Advertisement

Masterpiece Revived: Boulez Leads ‘Cantata Profana’

Share

Bartok’s “Cantata Profana” (1930) is one of those works that, once heard, is likely to leave a listener searching not only for superlatives but for reasons why music so original and provocative is so little known.

Based on the composer’s own folk-based text, the 20-minute Cantata tells of nine young hunters, untrained by their father for anything beyond blood sport, who are transformed into nine giant stags, themselves to become the targets of hunters.

The cautionary tale is told via music cast in one of several exotic styles the composer indulged in, this one a thrilling mix of Baroque choral polyphony applied to Hungarian and Romanian rhythms and modes, with suggestions (particularly in the tenor solos) of something even further to the east and, fleetingly, of the percussive fury of the roughly simultaneous Second Piano Concerto.

Advertisement

This rare masterpiece is exhumed by the ever-vigilant Pierre Boulez, who directs the Chicago Symphony Orchestra and Margaret Hillis’ Chicago Symphony Chorus in its first digital recording (Deutsche Grammophon 435 863).

It’s an intense, meticulously crafted performance that nonetheless misses a good deal of the work’s primordial mystery and menace. There’s too much healthy sunlight, hardly a trace of the fog-shrouded forests in both playing and choral singing under Boulez’s crisply articulated beat and in DG’s brilliant recording.

And even a listener unaccustomed to the authentic sounds of the Hungarian language and voice may find too much of the Anglo-Saxon choirboy sound, and hardly a trace of the terror of the situation, in tenor John Aler’s execution of the cruelly high-lying part of the No. 1 son and stag, while bass John Tomlinson is simply a pain in the ear as he grumbles and wobbles his way through the hardly less exigent lines of the grieving father.

Comparison with the only other available recording, in which the late Janos Ferencsik directs the Budapest Symphony and Chorus (Hungaroton 12759), gives us both the score’s sinew and its highly distinctive atmosphere, if without the instrumental sheen of Boulez’s Chicago forces.

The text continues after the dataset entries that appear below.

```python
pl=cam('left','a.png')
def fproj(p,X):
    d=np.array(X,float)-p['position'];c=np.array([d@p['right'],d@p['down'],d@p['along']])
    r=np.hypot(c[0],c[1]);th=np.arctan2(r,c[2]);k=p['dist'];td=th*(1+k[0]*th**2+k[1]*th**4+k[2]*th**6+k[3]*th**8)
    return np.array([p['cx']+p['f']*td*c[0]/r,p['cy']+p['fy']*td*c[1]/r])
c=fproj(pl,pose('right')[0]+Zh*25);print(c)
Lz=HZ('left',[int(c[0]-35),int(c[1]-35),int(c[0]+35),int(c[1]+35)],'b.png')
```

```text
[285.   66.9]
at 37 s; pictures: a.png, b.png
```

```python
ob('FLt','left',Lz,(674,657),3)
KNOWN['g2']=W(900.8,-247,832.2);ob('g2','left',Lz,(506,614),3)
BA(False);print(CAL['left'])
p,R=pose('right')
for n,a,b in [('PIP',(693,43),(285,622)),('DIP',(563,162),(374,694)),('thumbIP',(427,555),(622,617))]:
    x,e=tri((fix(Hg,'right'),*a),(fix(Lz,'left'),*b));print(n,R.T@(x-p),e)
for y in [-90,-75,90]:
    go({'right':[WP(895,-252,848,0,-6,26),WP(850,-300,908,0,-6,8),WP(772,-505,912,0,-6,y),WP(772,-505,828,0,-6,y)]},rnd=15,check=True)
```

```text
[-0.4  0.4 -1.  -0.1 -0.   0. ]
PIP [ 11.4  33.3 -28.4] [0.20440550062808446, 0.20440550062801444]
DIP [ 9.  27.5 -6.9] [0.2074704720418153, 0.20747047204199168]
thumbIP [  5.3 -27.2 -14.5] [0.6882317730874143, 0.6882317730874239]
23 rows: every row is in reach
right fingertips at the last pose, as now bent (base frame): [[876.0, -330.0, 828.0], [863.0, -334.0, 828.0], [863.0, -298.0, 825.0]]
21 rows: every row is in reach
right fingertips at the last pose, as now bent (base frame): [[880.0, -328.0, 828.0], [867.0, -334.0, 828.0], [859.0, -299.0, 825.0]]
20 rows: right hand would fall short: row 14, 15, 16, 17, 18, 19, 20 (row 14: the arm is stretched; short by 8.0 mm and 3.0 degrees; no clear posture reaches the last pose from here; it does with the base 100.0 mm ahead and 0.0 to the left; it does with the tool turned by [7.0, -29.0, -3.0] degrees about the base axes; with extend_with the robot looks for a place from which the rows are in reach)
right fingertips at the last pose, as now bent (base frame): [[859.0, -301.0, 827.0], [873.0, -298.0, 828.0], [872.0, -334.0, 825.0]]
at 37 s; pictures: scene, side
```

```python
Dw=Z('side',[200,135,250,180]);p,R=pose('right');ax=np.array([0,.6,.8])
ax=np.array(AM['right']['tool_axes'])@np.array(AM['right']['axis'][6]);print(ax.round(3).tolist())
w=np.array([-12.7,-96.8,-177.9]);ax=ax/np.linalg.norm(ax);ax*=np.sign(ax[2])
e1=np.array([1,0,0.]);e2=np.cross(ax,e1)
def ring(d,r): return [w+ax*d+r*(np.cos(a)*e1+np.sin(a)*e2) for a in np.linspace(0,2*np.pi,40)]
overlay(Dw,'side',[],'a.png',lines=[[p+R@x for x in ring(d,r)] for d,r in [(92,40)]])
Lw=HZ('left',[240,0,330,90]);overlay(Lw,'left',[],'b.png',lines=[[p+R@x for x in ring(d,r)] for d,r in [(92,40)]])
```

The idiom is everything here, and all concerned have it in their bones. Furthermore, the recording has in Josef Reti a tenor soloist strikingly able to project the awesomeness of the sons’ plight without falling vocally to pieces.

One of the indispensable Bartok recordings--not at all hurt by being coupled with Ferencsik’s lively, lyrical reading of the Concerto for Orchestra. Not the sort of virtuoso romp normally associated with the familiar showpiece, but a performance that makes all the music’s wonted points with unjaded skill and enthusiasm.

Advertisement

The Boulez coupling is splendid as well: the composer’s early ballet, “The Wooden Prince,” a delectable stylistic hodgepodge in which (against the dictates of chronological possibility) Richard Strauss, Debussy, Prokofiev, Gershwin and Puccini’s Ping, Pang and Pong tumble all over each other, at times being subjected to Liszt-like experiments in tonality-stretching but orchestrated with a natural flair Liszt might have killed for.

The performance by Boulez and the Chicagoans is spectacular in the best sense.

The familiar coupling of Bartok’s two late works for chamber orchestra, “Music for Strings, Percussion and Celesta” and the Divertimento for strings, has rarely sounded better than in a recent release from the Franz Liszt Chamber Orchestra of Budapest, directed from the concertmaster’s chair by Janos Rolla (Quintana 903052).

While neither work lacks superior recorded representation, there is something quite special in these players’ perfectly timed swings from the fiercely incisive to the broadly lyrical.

But hurry. Quintana, Hungary’s first free-enterprise recording label, is no more, having fallen victim to the diminished financial capabilities of the Western investors who kept it afloat for the three years of its existence.